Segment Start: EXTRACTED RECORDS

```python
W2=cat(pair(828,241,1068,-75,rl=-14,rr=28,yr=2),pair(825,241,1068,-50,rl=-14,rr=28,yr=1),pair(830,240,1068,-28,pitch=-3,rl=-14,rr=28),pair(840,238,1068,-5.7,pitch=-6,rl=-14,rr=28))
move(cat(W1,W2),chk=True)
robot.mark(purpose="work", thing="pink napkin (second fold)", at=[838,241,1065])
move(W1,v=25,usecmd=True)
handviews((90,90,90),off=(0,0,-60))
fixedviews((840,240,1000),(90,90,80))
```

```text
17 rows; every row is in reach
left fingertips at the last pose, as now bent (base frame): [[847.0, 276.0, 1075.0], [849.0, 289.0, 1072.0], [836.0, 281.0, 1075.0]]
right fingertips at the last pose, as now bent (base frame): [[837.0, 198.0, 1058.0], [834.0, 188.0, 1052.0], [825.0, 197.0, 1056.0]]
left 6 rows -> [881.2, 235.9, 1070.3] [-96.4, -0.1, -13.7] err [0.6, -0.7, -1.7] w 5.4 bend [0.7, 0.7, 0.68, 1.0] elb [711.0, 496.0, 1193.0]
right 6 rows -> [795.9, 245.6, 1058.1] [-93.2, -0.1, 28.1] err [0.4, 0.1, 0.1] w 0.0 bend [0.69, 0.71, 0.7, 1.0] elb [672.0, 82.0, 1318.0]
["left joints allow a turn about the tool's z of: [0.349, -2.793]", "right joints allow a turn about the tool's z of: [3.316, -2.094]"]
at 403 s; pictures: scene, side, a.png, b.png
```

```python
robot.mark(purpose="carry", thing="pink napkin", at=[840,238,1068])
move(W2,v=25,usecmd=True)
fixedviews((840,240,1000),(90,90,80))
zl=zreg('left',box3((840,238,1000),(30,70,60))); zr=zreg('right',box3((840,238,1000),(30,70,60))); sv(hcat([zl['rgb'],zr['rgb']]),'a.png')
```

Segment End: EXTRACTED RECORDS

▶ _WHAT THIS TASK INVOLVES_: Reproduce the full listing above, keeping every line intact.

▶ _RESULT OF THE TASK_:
```python
W2=cat(pair(828,241,1068,-75,rl=-14,rr=28,yr=2),pair(825,241,1068,-50,rl=-14,rr=28,yr=1),pair(830,240,1068,-28,pitch=-3,rl=-14,rr=28),pair(840,238,1068,-5.7,pitch=-6,rl=-14,rr=28))
move(cat(W1,W2),chk=True)
robot.mark(purpose="work", thing="pink napkin (second fold)", at=[838,241,1065])
move(W1,v=25,usecmd=True)
handviews((90,90,90),off=(0,0,-60))
fixedviews((840,240,1000),(90,90,80))
```

```text
17 rows; every row is in reach
left fingertips at the last pose, as now bent (base frame): [[847.0, 276.0, 1075.0], [849.0, 289.0, 1072.0], [836.0, 281.0, 1075.0]]
right fingertips at the last pose, as now bent (base frame): [[837.0, 198.0, 1058.0], [834.0, 188.0, 1052.0], [825.0, 197.0, 1056.0]]
left 6 rows -> [881.2, 235.9, 1070.3] [-96.4, -0.1, -13.7] err [0.6, -0.7, -1.7] w 5.4 bend [0.7, 0.7, 0.68, 1.0] elb [711.0, 496.0, 1193.0]
right 6 rows -> [795.9, 245.6, 1058.1] [-93.2, -0.1, 28.1] err [0.4, 0.1, 0.1] w 0.0 bend [0.69, 0.71, 0.7, 1.0] elb [672.0, 82.0, 1318.0]
["left joints allow a turn about the tool's z of: [0.349, -2.793]", "right joints allow a turn about the tool's z of: [3.316, -2.094]"]
at 403 s; pictures: scene, side, a.png, b.png
```

```python
robot.mark(purpose="carry", thing="pink napkin", at=[840,238,1068])
move(W2,v=25,usecmd=True)
fixedviews((840,240,1000),(90,90,80))
zl=zreg('left',box3((840,238,1000),(30,70,60))); zr=zreg('right',box3((840,238,1000),(30,70,60))); sv(hcat([zl['rgb'],zr['rgb']]),'a.png')
```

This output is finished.